Women face discrimination in many legal and social matters. Foreign-born husbands and children of Egyptian women are denied Egyptian citizenship, and a woman must have permission from a male relative to travel abroad. A ban on female genital mutilation took effect in 1997, though it is not widely enforced. In 1999, the government repealed a law allowing a rapist to avoid punishment by marrying his victim. In a society that links family honor to the chastity of its women, a rape victim may consent to marry her attacker in order to avoid disgracing, and perhaps being murdered by, her family. "Honor killings" occur in both Muslim and Christian communities. A personal status law passed in January makes it easier for a woman to obtain a divorce and allows her to call upon the state to garnishee her husband's wages to help support her. A new marriage contract issued in August provides a space for mutually agreed-upon conditions, such as a wife's right to work or to travel abroad, so long as the conditions comply with Islamic law.

The government portrays itself as a staunch supporter of Islam, the state religion, as it cracks down on fundamentalist influences in academia, mosques, and other institutions. The imams (spiritual leaders) of licensed mosques are chosen and paid by the government, which also monitors sermons. Most Egyptians are Sunni Muslim. Orthodox Copts constitute about ten percent of the population. The Jewish community reportedly numbers about 200, and there are small numbers of Shiite Muslims and Bahais. Any perceived illegitimate interpretation of Islam is grounds for heresy and sedition charges. Security officials arrested 48 people in March for membership in an alleged Muslim cult that believes the government is heretical.

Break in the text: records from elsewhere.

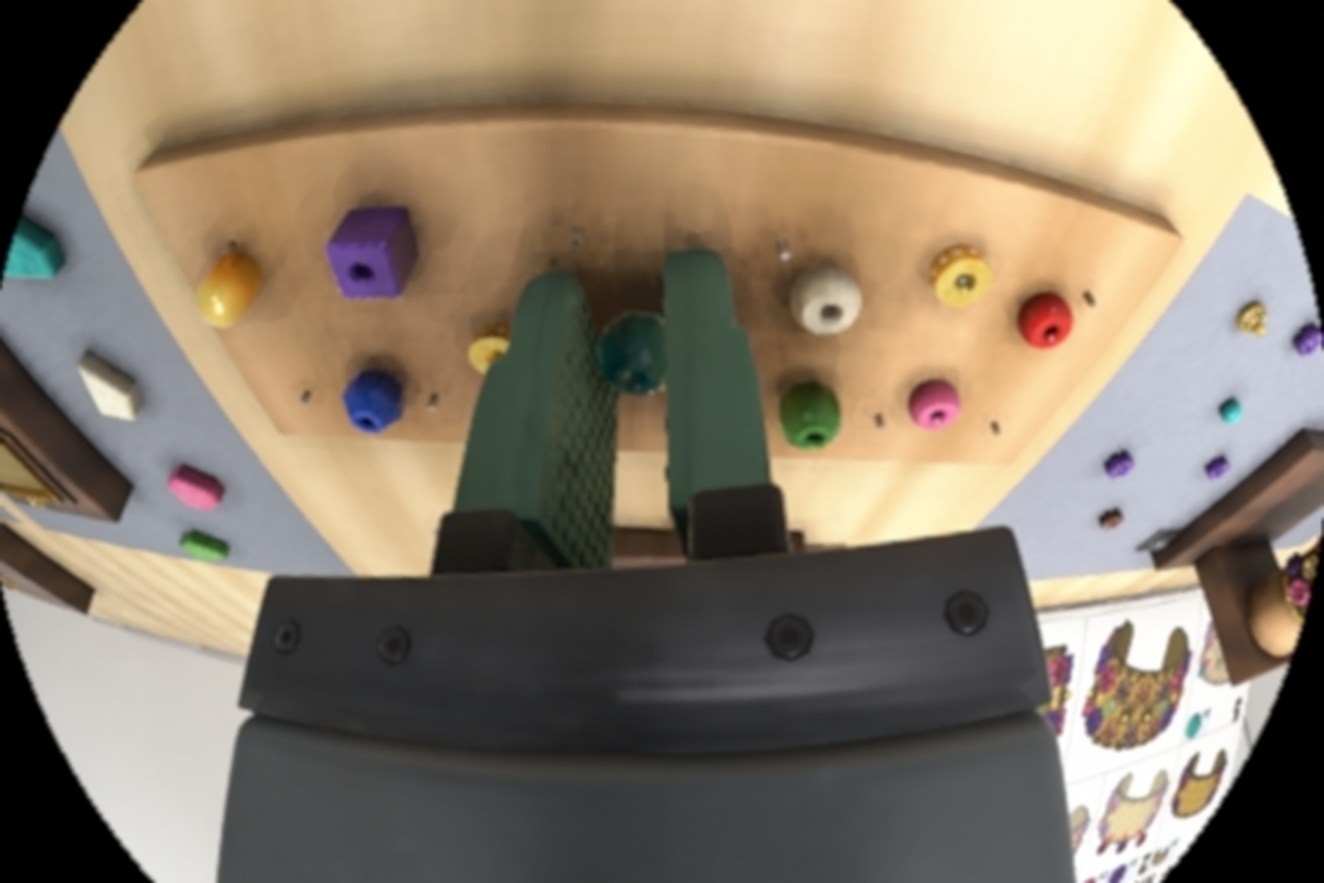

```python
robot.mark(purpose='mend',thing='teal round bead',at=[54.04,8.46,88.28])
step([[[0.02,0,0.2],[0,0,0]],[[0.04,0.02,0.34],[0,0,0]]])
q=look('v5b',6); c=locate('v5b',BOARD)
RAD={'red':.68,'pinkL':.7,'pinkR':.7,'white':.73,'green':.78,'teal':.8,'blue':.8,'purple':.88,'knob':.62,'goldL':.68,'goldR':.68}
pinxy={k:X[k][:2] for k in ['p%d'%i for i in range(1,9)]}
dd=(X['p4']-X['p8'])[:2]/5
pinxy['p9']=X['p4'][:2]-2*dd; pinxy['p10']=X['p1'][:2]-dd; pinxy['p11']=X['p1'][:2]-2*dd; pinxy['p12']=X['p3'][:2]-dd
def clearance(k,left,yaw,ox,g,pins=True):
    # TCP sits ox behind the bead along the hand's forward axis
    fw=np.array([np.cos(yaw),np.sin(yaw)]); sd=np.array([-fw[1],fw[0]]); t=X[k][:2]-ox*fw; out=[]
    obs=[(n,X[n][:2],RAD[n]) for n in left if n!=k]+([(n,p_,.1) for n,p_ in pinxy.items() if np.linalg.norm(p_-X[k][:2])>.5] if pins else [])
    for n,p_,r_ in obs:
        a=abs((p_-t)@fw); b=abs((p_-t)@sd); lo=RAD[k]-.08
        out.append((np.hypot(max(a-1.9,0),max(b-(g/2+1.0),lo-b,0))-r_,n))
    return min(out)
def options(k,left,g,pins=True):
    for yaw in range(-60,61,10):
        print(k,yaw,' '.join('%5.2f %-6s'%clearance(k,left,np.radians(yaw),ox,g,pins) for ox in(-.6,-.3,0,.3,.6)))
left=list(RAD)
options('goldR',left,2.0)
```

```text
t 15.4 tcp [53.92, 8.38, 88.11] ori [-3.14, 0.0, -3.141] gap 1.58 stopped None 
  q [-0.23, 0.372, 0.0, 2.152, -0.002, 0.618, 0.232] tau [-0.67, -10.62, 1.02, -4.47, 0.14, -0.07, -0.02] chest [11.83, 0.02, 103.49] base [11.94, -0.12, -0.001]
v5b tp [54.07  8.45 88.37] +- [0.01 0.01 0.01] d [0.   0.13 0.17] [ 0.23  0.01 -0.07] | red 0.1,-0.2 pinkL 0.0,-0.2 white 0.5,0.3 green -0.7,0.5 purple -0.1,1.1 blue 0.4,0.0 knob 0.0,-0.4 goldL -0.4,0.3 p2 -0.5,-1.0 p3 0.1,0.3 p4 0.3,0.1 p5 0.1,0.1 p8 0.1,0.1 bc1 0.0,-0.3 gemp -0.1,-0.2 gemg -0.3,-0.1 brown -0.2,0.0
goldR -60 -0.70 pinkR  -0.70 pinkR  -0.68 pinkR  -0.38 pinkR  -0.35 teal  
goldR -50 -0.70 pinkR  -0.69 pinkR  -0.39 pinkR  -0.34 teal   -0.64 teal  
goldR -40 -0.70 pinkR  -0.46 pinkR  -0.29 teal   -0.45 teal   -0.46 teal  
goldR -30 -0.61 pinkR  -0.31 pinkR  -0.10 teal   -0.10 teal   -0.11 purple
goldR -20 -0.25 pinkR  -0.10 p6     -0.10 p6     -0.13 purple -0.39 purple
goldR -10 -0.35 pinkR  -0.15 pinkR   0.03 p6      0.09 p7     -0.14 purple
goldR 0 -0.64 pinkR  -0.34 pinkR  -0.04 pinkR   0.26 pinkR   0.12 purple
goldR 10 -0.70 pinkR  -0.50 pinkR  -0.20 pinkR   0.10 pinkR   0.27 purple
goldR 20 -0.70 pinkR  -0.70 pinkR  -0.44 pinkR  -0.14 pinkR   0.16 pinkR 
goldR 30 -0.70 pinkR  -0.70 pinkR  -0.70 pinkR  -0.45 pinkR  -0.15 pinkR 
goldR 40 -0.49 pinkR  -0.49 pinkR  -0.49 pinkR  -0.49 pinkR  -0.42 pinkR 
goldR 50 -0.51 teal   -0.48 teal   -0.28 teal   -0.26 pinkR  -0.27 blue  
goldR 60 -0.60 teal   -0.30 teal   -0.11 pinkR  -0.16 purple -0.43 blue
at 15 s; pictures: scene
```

Muslims have murdered, kidnapped, raped, and forcibly converted scores of Copts in recent years, and burned or vandalized Copt homes, shops, and churches. The government has seized Coptic Church-owned land, has closed churches, and frequently uses an Ottoman Empire-era law to deny permission to build or repair churches. No official has been held accountable for the arrest and reported torture of some 1,200 Copts in late 1998 in connection with sectarian violence resulting from the murder of two Copts in August 1998. Courts in Sohag and Dar al-Salam began trying 135 defendants in June in connection with sectarian unrest that killed at least 20 Copts and one Muslim in December 1999 and January 2000. Twenty defendants received prison sentences ranging from six months to ten years in Dar al-Salam, while 19 were acquitted. In December, a Sohag court released 58 Muslims and 31 Copts pending the outcome of the trial.

The 1976 law on labor unions sets numerous restrictions on the formation and operation of unions and the conduct of their elections. The government-backed Egyptian Trade Union Federation is the only legal labor federation. Article 124 of the penal code prohibits labor strikes.

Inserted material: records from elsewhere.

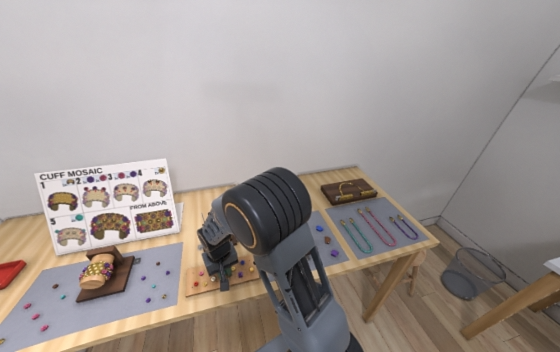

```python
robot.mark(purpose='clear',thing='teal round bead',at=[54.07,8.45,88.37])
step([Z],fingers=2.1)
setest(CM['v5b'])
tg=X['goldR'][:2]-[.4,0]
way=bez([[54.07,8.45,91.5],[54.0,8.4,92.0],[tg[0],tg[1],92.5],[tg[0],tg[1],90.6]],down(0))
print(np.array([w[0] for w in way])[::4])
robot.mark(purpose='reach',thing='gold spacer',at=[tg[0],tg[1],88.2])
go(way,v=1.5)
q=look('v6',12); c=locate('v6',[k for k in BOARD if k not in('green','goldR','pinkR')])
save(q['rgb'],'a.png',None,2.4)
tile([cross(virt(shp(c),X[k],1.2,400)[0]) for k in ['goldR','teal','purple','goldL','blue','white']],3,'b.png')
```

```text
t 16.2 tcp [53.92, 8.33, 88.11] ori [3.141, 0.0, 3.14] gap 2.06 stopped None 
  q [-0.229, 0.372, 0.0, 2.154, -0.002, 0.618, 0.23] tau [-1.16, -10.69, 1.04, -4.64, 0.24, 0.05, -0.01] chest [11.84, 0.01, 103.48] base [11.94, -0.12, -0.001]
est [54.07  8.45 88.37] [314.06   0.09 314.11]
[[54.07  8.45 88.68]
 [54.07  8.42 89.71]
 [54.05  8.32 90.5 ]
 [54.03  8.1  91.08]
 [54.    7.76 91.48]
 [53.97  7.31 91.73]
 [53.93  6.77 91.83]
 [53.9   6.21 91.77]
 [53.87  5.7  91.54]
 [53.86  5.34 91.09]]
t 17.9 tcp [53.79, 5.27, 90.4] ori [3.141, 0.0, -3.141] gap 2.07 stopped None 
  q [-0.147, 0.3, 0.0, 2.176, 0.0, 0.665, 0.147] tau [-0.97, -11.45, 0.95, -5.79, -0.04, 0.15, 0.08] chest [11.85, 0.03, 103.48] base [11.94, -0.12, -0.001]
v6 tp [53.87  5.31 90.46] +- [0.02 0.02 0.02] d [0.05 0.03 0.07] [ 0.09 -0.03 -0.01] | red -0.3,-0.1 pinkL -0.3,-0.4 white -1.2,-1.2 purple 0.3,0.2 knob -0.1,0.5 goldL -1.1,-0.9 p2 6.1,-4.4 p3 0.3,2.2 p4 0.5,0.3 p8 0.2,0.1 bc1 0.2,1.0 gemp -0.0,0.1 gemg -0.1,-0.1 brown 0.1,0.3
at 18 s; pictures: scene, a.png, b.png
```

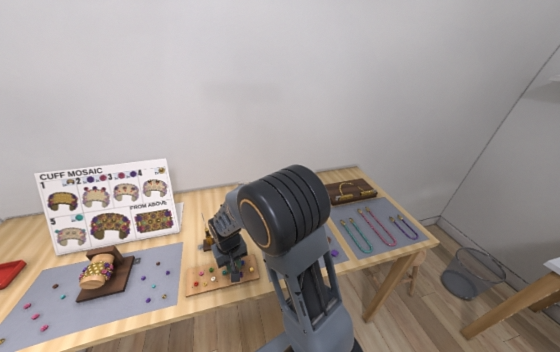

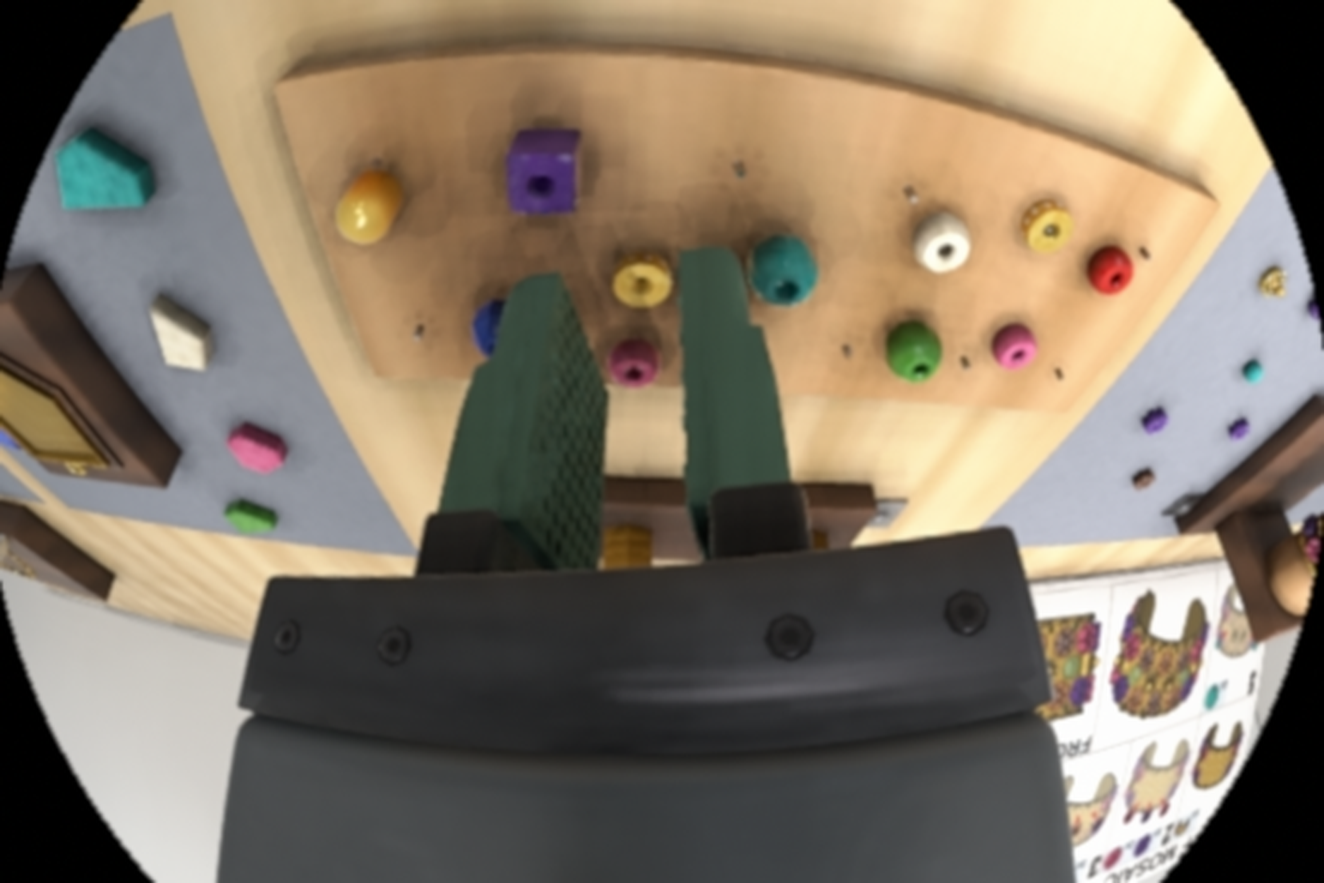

Child labor is a serious problem. By law, children under 14 are not permitted to work, except in agriculture, where they may take seasonal jobs at age 12 as long as they do not miss school. The law is routinely ignored, however. A recent Egyptian study found that 64 percent of children work before age 14. With poverty and unemployment pervasive in Egypt, many children forego school to earn money for their families. They find informal sector jobs in agriculture or manufacturing that do not guarantee standard working hours, safety regulations, or stable wages.